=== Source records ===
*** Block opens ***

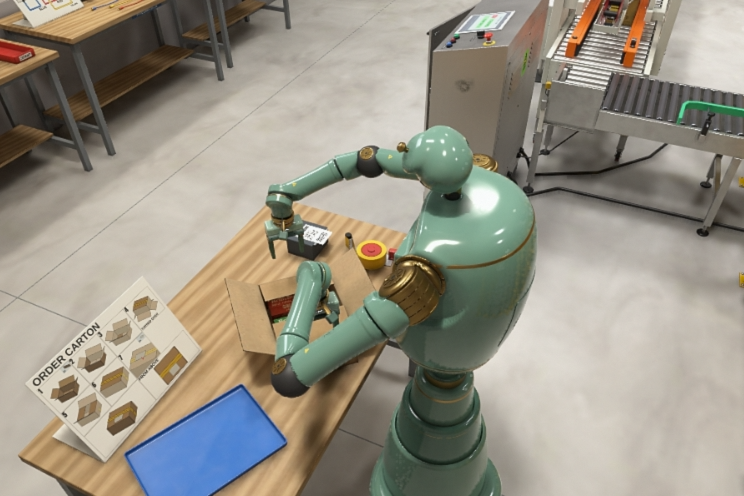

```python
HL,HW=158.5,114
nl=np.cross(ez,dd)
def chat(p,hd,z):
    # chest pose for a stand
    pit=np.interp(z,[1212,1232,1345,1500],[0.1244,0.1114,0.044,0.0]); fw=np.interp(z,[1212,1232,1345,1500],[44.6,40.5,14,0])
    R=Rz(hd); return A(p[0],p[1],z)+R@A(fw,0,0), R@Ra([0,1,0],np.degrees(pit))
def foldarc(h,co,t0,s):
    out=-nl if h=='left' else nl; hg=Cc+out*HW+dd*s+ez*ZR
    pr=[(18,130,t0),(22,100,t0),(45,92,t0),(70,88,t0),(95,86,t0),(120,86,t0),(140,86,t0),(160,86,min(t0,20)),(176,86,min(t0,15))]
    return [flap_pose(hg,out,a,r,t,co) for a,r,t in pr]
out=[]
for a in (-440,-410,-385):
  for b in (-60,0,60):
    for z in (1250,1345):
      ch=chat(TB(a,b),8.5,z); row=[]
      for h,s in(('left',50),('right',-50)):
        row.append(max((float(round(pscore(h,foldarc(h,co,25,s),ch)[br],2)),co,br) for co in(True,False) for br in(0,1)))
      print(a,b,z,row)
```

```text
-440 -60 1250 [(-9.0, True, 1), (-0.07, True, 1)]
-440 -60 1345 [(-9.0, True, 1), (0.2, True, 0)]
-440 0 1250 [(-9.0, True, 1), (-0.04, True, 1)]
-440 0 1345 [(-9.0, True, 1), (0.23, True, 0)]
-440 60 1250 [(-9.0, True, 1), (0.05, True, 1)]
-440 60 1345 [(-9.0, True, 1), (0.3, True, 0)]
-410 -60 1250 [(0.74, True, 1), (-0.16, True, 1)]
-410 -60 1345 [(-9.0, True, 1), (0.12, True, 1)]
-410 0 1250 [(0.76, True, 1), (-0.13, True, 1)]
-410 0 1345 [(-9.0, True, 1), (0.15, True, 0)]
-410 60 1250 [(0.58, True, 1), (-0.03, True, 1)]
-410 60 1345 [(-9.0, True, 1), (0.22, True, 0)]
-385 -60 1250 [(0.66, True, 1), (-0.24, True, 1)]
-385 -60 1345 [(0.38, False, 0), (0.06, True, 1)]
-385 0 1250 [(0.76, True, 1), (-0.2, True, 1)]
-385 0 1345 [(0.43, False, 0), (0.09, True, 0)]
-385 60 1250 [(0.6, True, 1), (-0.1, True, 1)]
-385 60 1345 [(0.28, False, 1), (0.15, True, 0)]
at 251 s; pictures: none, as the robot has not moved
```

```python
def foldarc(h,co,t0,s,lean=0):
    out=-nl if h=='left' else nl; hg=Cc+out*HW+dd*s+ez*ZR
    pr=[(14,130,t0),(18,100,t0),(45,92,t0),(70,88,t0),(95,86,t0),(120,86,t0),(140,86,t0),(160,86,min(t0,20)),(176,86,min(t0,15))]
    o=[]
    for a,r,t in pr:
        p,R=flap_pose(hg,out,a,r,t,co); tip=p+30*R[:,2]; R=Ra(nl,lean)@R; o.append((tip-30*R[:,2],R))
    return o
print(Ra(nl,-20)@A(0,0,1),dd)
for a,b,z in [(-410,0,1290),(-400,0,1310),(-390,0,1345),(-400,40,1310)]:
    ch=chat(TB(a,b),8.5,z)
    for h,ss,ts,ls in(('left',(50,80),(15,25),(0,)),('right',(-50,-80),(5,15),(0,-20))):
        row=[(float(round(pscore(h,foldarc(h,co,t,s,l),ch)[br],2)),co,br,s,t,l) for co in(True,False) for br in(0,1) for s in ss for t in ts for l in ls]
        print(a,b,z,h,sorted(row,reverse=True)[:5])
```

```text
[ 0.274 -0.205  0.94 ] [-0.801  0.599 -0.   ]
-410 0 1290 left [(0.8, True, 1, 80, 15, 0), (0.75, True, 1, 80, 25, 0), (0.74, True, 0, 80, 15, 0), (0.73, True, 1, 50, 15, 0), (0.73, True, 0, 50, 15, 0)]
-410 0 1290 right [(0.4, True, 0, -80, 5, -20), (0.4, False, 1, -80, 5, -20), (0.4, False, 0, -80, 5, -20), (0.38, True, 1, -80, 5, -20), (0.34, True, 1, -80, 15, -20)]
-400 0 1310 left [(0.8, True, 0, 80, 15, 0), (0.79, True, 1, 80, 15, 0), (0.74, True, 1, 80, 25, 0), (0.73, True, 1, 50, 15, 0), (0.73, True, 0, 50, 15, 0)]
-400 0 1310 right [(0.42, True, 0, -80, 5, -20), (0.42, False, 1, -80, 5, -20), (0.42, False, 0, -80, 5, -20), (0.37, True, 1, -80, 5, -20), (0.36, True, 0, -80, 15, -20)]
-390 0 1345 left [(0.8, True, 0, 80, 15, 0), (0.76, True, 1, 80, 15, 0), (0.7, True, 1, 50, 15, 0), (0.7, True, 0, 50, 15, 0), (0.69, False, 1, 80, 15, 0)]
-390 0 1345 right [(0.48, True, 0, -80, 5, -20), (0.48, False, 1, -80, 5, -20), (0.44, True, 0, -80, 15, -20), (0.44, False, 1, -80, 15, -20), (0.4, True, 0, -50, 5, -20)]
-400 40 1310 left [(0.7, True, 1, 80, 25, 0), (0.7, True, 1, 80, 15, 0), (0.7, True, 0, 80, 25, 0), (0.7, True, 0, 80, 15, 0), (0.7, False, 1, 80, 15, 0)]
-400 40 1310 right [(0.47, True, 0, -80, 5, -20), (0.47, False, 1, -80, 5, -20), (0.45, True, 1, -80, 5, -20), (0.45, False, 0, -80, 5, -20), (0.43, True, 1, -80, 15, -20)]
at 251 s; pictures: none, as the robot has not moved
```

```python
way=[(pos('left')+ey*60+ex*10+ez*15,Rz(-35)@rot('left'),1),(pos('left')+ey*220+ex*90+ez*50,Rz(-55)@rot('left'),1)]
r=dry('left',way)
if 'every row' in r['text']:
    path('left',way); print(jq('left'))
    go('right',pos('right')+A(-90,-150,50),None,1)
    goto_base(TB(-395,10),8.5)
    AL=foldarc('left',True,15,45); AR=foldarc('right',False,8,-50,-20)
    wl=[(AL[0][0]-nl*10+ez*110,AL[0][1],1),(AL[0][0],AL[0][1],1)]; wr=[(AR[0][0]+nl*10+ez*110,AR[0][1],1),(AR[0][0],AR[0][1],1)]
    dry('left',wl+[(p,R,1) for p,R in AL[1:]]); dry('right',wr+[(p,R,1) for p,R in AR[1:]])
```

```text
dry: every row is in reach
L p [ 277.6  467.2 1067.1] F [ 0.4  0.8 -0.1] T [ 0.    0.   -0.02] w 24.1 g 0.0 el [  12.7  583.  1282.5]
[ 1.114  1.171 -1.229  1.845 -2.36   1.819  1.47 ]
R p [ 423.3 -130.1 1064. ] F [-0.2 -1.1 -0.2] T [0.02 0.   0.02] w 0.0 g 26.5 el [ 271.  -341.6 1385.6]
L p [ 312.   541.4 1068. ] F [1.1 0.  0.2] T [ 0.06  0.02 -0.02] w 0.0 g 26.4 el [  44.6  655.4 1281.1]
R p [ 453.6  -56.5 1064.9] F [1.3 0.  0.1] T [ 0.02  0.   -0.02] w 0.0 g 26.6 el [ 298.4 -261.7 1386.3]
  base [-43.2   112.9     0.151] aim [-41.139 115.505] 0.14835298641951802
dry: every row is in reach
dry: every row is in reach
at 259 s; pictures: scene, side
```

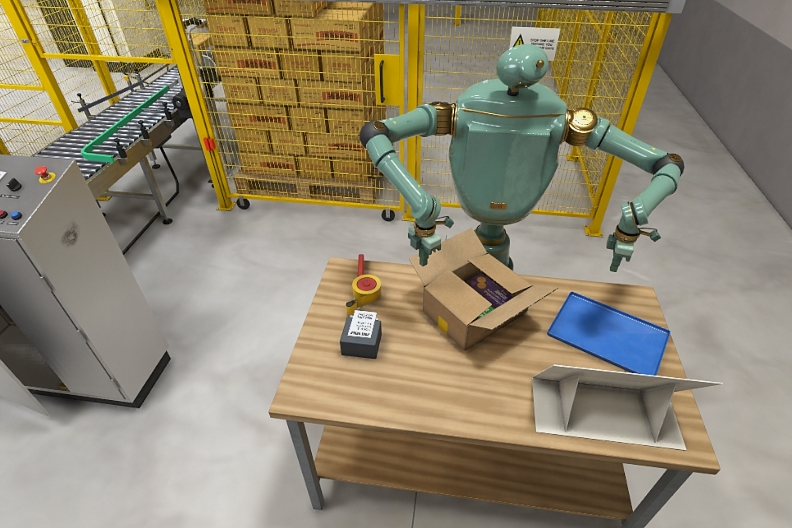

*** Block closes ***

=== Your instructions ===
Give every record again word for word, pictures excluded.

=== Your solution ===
```python
HL,HW=158.5,114
nl=np.cross(ez,dd)
def chat(p,hd,z):
    # chest pose for a stand
    pit=np.interp(z,[1212,1232,1345,1500],[0.1244,0.1114,0.044,0.0]); fw=np.interp(z,[1212,1232,1345,1500],[44.6,40.5,14,0])
    R=Rz(hd); return A(p[0],p[1],z)+R@A(fw,0,0), R@Ra([0,1,0],np.degrees(pit))
def foldarc(h,co,t0,s):
    out=-nl if h=='left' else nl; hg=Cc+out*HW+dd*s+ez*ZR
    pr=[(18,130,t0),(22,100,t0),(45,92,t0),(70,88,t0),(95,86,t0),(120,86,t0),(140,86,t0),(160,86,min(t0,20)),(176,86,min(t0,15))]
    return [flap_pose(hg,out,a,r,t,co) for a,r,t in pr]
out=[]
for a in (-440,-410,-385):
  for b in (-60,0,60):
    for z in (1250,1345):
      ch=chat(TB(a,b),8.5,z); row=[]
      for h,s in(('left',50),('right',-50)):
        row.append(max((float(round(pscore(h,foldarc(h,co,25,s),ch)[br],2)),co,br) for co in(True,False) for br in(0,1)))
      print(a,b,z,row)
```

```text
-440 -60 1250 [(-9.0, True, 1), (-0.07, True, 1)]
-440 -60 1345 [(-9.0, True, 1), (0.2, True, 0)]
-440 0 1250 [(-9.0, True, 1), (-0.04, True, 1)]
-440 0 1345 [(-9.0, True, 1), (0.23, True, 0)]
-440 60 1250 [(-9.0, True, 1), (0.05, True, 1)]
-440 60 1345 [(-9.0, True, 1), (0.3, True, 0)]
-410 -60 1250 [(0.74, True, 1), (-0.16, True, 1)]
-410 -60 1345 [(-9.0, True, 1), (0.12, True, 1)]
-410 0 1250 [(0.76, True, 1), (-0.13, True, 1)]
-410 0 1345 [(-9.0, True, 1), (0.15, True, 0)]
-410 60 1250 [(0.58, True, 1), (-0.03, True, 1)]
-410 60 1345 [(-9.0, True, 1), (0.22, True, 0)]
-385 -60 1250 [(0.66, True, 1), (-0.24, True, 1)]
-385 -60 1345 [(0.38, False, 0), (0.06, True, 1)]
-385 0 1250 [(0.76, True, 1), (-0.2, True, 1)]
-385 0 1345 [(0.43, False, 0), (0.09, True, 0)]
-385 60 1250 [(0.6, True, 1), (-0.1, True, 1)]
-385 60 1345 [(0.28, False, 1), (0.15, True, 0)]
at 251 s; pictures: none, as the robot has not moved
```

```python
def foldarc(h,co,t0,s,lean=0):
    out=-nl if h=='left' else nl; hg=Cc+out*HW+dd*s+ez*ZR
    pr=[(14,130,t0),(18,100,t0),(45,92,t0),(70,88,t0),(95,86,t0),(120,86,t0),(140,86,t0),(160,86,min(t0,20)),(176,86,min(t0,15))]
    o=[]
    for a,r,t in pr:
        p,R=flap_pose(hg,out,a,r,t,co); tip=p+30*R[:,2]; R=Ra(nl,lean)@R; o.append((tip-30*R[:,2],R))
    return o
print(Ra(nl,-20)@A(0,0,1),dd)
for a,b,z in [(-410,0,1290),(-400,0,1310),(-390,0,1345),(-400,40,1310)]:
    ch=chat(TB(a,b),8.5,z)
    for h,ss,ts,ls in(('left',(50,80),(15,25),(0,)),('right',(-50,-80),(5,15),(0,-20))):
        row=[(float(round(pscore(h,foldarc(h,co,t,s,l),ch)[br],2)),co,br,s,t,l) for co in(True,False) for br in(0,1) for s in ss for t in ts for l in ls]
        print(a,b,z,h,sorted(row,reverse=True)[:5])
```

```text
[ 0.274 -0.205  0.94 ] [-0.801  0.599 -0.   ]
-410 0 1290 left [(0.8, True, 1, 80, 15, 0), (0.75, True, 1, 80, 25, 0), (0.74, True, 0, 80, 15, 0), (0.73, True, 1, 50, 15, 0), (0.73, True, 0, 50, 15, 0)]
-410 0 1290 right [(0.4, True, 0, -80, 5, -20), (0.4, False, 1, -80, 5, -20), (0.4, False, 0, -80, 5, -20), (0.38, True, 1, -80, 5, -20), (0.34, True, 1, -80, 15, -20)]
-400 0 1310 left [(0.8, True, 0, 80, 15, 0), (0.79, True, 1, 80, 15, 0), (0.74, True, 1, 80, 25, 0), (0.73, True, 1, 50, 15, 0), (0.73, True, 0, 50, 15, 0)]
-400 0 1310 right [(0.42, True, 0, -80, 5, -20), (0.42, False, 1, -80, 5, -20), (0.42, False, 0, -80, 5, -20), (0.37, True, 1, -80, 5, -20), (0.36, True, 0, -80, 15, -20)]
-390 0 1345 left [(0.8, True, 0, 80, 15, 0), (0.76, True, 1, 80, 15, 0), (0.7, True, 1, 50, 15, 0), (0.7, True, 0, 50, 15, 0), (0.69, False, 1, 80, 15, 0)]
-390 0 1345 right [(0.48, True, 0, -80, 5, -20), (0.48, False, 1, -80, 5, -20), (0.44, True, 0, -80, 15, -20), (0.44, False, 1, -80, 15, -20), (0.4, True, 0, -50, 5, -20)]
-400 40 1310 left [(0.7, True, 1, 80, 25, 0), (0.7, True, 1, 80, 15, 0), (0.7, True, 0, 80, 25, 0), (0.7, True, 0, 80, 15, 0), (0.7, False, 1, 80, 15, 0)]
-400 40 1310 right [(0.47, True, 0, -80, 5, -20), (0.47, False, 1, -80, 5, -20), (0.45, True, 1, -80, 5, -20), (0.45, False, 0, -80, 5, -20), (0.43, True, 1, -80, 15, -20)]
at 251 s; pictures: none, as the robot has not moved
```

```python
way=[(pos('left')+ey*60+ex*10+ez*15,Rz(-35)@rot('left'),1),(pos('left')+ey*220+ex*90+ez*50,Rz(-55)@rot('left'),1)]
r=dry('left',way)
if 'every row' in r['text']:
    path('left',way); print(jq('left'))
    go('right',pos('right')+A(-90,-150,50),None,1)
    goto_base(TB(-395,10),8.5)
    AL=foldarc('left',True,15,45); AR=foldarc('right',False,8,-50,-20)
    wl=[(AL[0][0]-nl*10+ez*110,AL[0][1],1),(AL[0][0],AL[0][1],1)]; wr=[(AR[0][0]+nl*10+ez*110,AR[0][1],1),(AR[0][0],AR[0][1],1)]
    dry('left',wl+[(p,R,1) for p,R in AL[1:]]); dry('right',wr+[(p,R,1) for p,R in AR[1:]])
```

```text
dry: every row is in reach
L p [ 277.6  467.2 1067.1] F [ 0.4  0.8 -0.1] T [ 0.    0.   -0.02] w 24.1 g 0.0 el [  12.7  583.  1282.5]
[ 1.114  1.171 -1.229  1.845 -2.36   1.819  1.47 ]
R p [ 423.3 -130.1 1064. ] F [-0.2 -1.1 -0.2] T [0.02 0.   0.02] w 0.0 g 26.5 el [ 271.  -341.6 1385.6]
L p [ 312.   541.4 1068. ] F [1.1 0.  0.2] T [ 0.06  0.02 -0.02] w 0.0 g 26.4 el [  44.6  655.4 1281.1]
R p [ 453.6  -56.5 1064.9] F [1.3 0.  0.1] T [ 0.02  0.   -0.02] w 0.0 g 26.6 el [ 298.4 -261.7 1386.3]
  base [-43.2   112.9     0.151] aim [-41.139 115.505] 0.14835298641951802
dry: every row is in reach
dry: every row is in reach
at 259 s; pictures: scene, side
```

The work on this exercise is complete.